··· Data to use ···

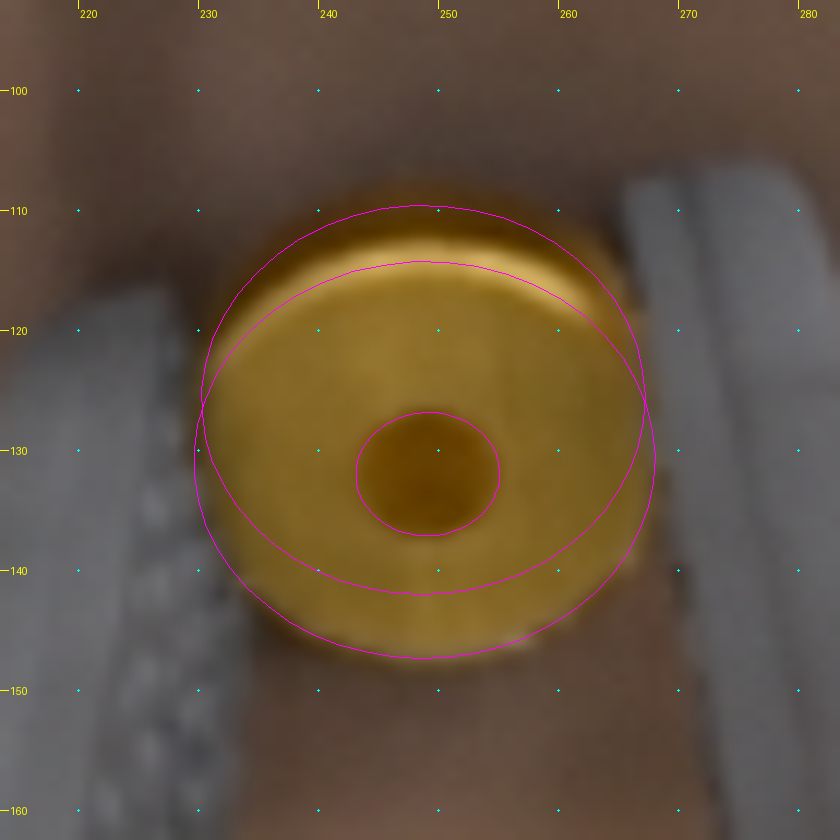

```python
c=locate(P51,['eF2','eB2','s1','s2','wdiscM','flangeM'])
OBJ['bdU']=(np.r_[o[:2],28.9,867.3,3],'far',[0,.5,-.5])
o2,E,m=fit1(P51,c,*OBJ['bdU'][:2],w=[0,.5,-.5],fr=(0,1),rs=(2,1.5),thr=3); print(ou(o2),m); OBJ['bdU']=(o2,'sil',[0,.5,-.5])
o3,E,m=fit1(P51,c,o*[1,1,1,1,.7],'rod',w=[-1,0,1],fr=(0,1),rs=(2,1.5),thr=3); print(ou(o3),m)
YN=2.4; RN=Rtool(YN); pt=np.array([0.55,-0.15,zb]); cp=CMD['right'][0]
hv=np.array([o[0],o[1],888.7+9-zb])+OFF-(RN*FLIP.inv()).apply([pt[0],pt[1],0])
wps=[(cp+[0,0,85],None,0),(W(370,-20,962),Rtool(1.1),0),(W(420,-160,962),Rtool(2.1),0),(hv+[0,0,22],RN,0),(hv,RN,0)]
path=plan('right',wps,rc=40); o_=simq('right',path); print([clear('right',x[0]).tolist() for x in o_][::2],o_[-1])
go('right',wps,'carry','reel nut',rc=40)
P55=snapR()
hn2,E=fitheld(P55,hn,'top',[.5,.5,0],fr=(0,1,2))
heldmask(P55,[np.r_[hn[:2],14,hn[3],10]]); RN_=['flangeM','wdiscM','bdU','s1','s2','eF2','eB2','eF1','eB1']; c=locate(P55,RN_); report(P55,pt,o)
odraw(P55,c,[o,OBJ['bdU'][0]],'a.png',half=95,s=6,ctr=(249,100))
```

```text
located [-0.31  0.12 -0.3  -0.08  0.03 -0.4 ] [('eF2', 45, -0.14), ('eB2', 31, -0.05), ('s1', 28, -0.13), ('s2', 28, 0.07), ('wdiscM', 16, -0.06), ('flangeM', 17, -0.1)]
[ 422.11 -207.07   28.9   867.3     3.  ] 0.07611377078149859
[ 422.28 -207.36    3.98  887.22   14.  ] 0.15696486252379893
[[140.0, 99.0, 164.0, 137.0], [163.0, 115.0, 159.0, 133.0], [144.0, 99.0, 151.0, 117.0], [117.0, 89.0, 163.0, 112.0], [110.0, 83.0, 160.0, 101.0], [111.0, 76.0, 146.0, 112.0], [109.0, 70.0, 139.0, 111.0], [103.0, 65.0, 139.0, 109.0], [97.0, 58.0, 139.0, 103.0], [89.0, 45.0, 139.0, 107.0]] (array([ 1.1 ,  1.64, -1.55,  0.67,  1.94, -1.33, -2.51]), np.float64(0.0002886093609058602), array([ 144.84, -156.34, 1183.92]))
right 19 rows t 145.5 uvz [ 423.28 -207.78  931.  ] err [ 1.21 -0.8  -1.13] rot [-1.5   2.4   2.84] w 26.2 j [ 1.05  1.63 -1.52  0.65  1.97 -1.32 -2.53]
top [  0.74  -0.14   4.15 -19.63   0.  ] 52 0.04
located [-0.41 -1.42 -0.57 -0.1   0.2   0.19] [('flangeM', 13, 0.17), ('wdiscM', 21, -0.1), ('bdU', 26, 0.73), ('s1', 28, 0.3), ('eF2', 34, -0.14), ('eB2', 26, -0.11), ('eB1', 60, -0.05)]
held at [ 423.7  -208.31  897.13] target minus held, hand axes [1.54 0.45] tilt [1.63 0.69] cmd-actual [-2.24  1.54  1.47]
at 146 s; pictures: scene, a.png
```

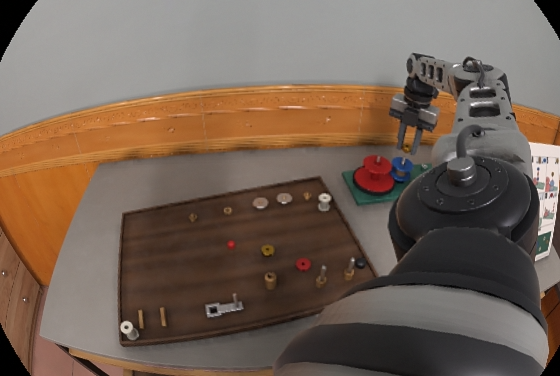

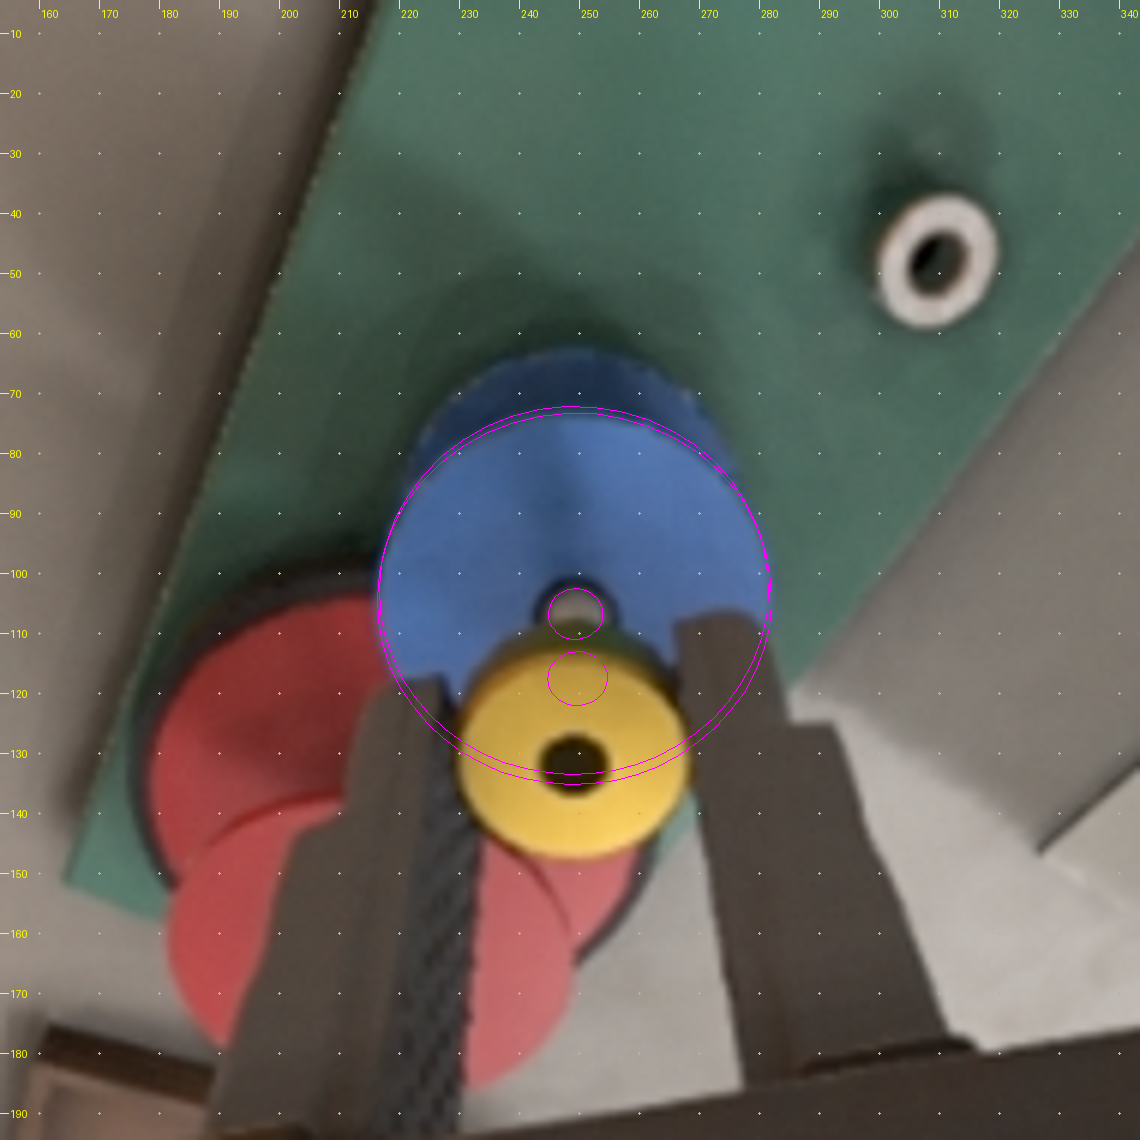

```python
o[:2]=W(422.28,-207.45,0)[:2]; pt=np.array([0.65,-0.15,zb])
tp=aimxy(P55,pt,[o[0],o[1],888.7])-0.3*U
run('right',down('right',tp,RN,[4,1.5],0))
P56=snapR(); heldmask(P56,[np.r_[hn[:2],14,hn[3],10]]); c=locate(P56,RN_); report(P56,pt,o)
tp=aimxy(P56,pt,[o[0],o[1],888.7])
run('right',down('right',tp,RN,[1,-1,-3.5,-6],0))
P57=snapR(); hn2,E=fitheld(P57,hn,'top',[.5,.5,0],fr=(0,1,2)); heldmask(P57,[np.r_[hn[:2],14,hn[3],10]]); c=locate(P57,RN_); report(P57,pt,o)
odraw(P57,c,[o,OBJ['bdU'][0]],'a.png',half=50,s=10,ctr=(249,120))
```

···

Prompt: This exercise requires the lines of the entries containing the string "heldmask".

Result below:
heldmask(P55,[np.r_[hn[:2],14,hn[3],10]]); RN_=['flangeM','wdiscM','bdU','s1','s2','eF2','eB2','eF1','eB1']; c=locate(P55,RN_); report(P55,pt,o)
P56=snapR(); heldmask(P56,[np.r_[hn[:2],14,hn[3],10]]); c=locate(P56,RN_); report(P56,pt,o)
P57=snapR(); hn2,E=fitheld(P57,hn,'top',[.5,.5,0],fr=(0,1,2)); heldmask(P57,[np.r_[hn[:2],14,hn[3],10]]); c=locate(P57,RN_); report(P57,pt,o)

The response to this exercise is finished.